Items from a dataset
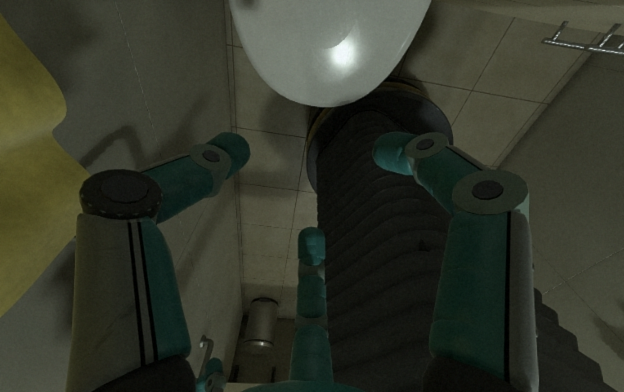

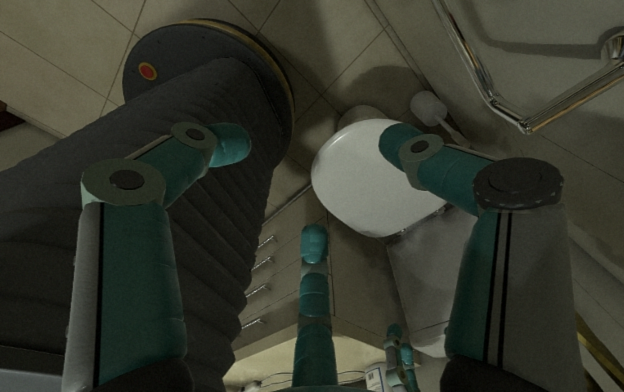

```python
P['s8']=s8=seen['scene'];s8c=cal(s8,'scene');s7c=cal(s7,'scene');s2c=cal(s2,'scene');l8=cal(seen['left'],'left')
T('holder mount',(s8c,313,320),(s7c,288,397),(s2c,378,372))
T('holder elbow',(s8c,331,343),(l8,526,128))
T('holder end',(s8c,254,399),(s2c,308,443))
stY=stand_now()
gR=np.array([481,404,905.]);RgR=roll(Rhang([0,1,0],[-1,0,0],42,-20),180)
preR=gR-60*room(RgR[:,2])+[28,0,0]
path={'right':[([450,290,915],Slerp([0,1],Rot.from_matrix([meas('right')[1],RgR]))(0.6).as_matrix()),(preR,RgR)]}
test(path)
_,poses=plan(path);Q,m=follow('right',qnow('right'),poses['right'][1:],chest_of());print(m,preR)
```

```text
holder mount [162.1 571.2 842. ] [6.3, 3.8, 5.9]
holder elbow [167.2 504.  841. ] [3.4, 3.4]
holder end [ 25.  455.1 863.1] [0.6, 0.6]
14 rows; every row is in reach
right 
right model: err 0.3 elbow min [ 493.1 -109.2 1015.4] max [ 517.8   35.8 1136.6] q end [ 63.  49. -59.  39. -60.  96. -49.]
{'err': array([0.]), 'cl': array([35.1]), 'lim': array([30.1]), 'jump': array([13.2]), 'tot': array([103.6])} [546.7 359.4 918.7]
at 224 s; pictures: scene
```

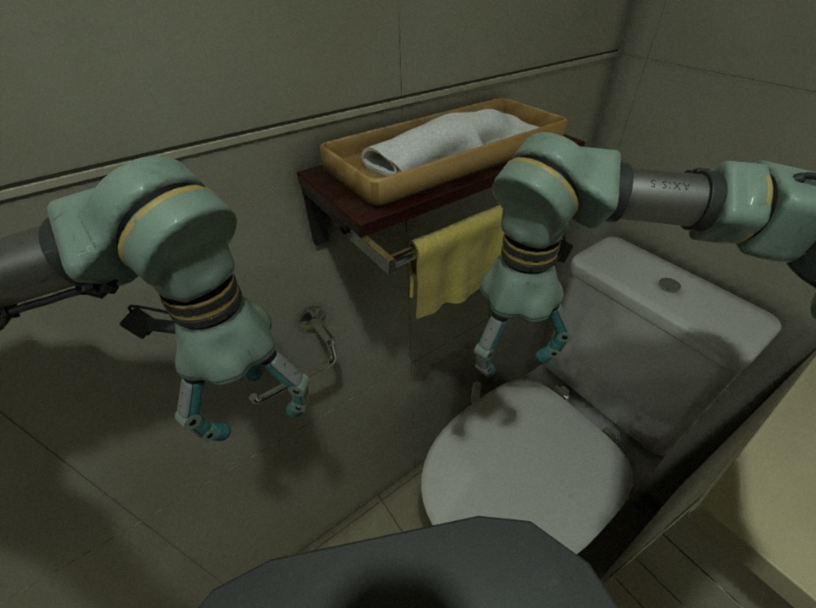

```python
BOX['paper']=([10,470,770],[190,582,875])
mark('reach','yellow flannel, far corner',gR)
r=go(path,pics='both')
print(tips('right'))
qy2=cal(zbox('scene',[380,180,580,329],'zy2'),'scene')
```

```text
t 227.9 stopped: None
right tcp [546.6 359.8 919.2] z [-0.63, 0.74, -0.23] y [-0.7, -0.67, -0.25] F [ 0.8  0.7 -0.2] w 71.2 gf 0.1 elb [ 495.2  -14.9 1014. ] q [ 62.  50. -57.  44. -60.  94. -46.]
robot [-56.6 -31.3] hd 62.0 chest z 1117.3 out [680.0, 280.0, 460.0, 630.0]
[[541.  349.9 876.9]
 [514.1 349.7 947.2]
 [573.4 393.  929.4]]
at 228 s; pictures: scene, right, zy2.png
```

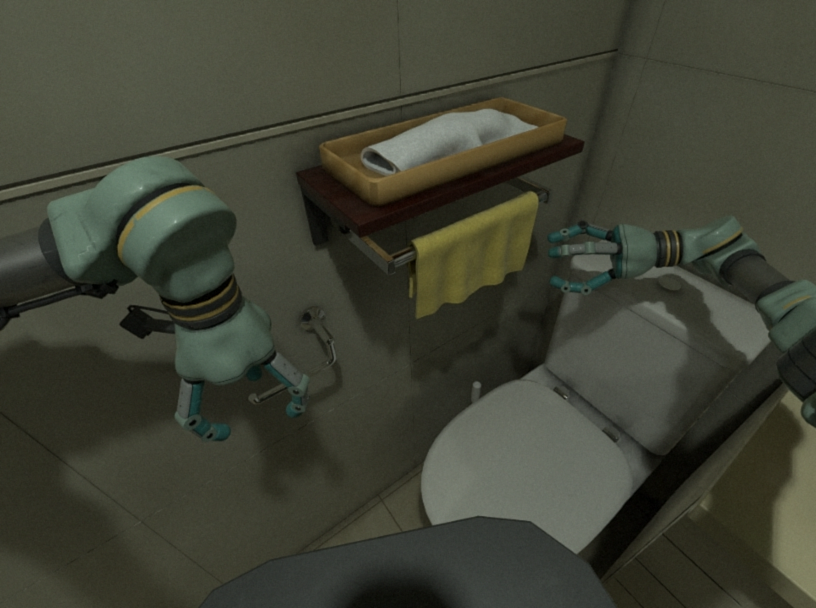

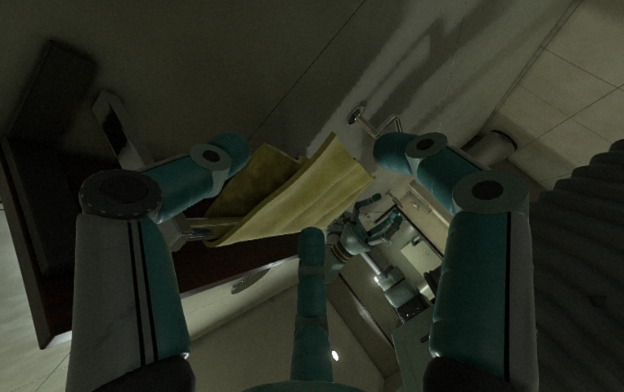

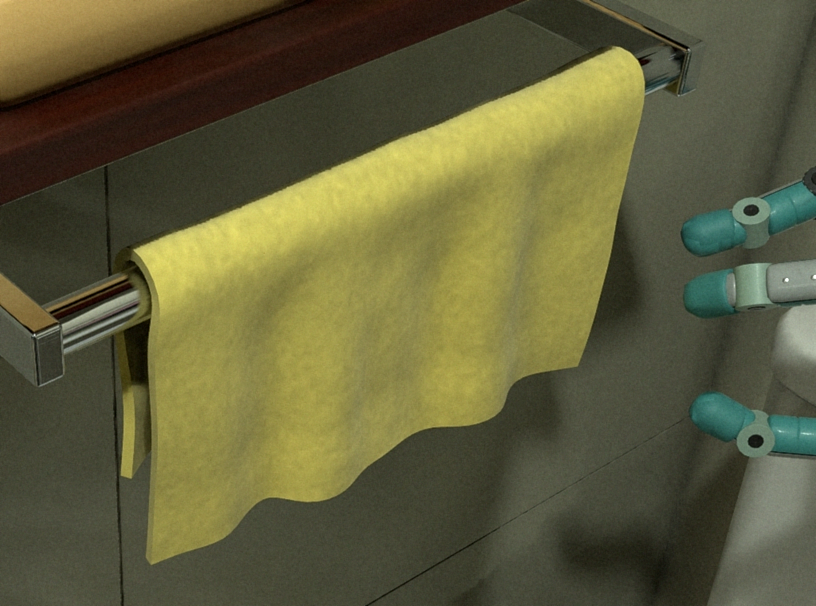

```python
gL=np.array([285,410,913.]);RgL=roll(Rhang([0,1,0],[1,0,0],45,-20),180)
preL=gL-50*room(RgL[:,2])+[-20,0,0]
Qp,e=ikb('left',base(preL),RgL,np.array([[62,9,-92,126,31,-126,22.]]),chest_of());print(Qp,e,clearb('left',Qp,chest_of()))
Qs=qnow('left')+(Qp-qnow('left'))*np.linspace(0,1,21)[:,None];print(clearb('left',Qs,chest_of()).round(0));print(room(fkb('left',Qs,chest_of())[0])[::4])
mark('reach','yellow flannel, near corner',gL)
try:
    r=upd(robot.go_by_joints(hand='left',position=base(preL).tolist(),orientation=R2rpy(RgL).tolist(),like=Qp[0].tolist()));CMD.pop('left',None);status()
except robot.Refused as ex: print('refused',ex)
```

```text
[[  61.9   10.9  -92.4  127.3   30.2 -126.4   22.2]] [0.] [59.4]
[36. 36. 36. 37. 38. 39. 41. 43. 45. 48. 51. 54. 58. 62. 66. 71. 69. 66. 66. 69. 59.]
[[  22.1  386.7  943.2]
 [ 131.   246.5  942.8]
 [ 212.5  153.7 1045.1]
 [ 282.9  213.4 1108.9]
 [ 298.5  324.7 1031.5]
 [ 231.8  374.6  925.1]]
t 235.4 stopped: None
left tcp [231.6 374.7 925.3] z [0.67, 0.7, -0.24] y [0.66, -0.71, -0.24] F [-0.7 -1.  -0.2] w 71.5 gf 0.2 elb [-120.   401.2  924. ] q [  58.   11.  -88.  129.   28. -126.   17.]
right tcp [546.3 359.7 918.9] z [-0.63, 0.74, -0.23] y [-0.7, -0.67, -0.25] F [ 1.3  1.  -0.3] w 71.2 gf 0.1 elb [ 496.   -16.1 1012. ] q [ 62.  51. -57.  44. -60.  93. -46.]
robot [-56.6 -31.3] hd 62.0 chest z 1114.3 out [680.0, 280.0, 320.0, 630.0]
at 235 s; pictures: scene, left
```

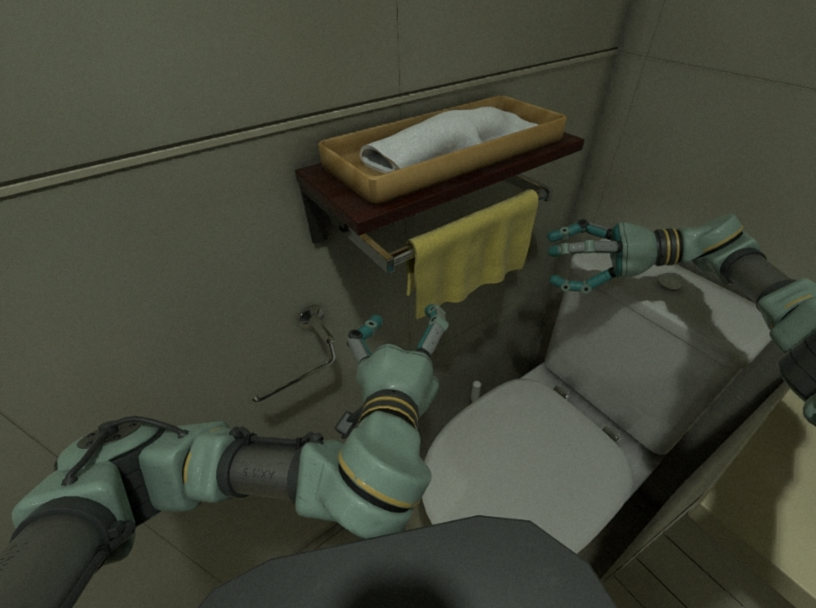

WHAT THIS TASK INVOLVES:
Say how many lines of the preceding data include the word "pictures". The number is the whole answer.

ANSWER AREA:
3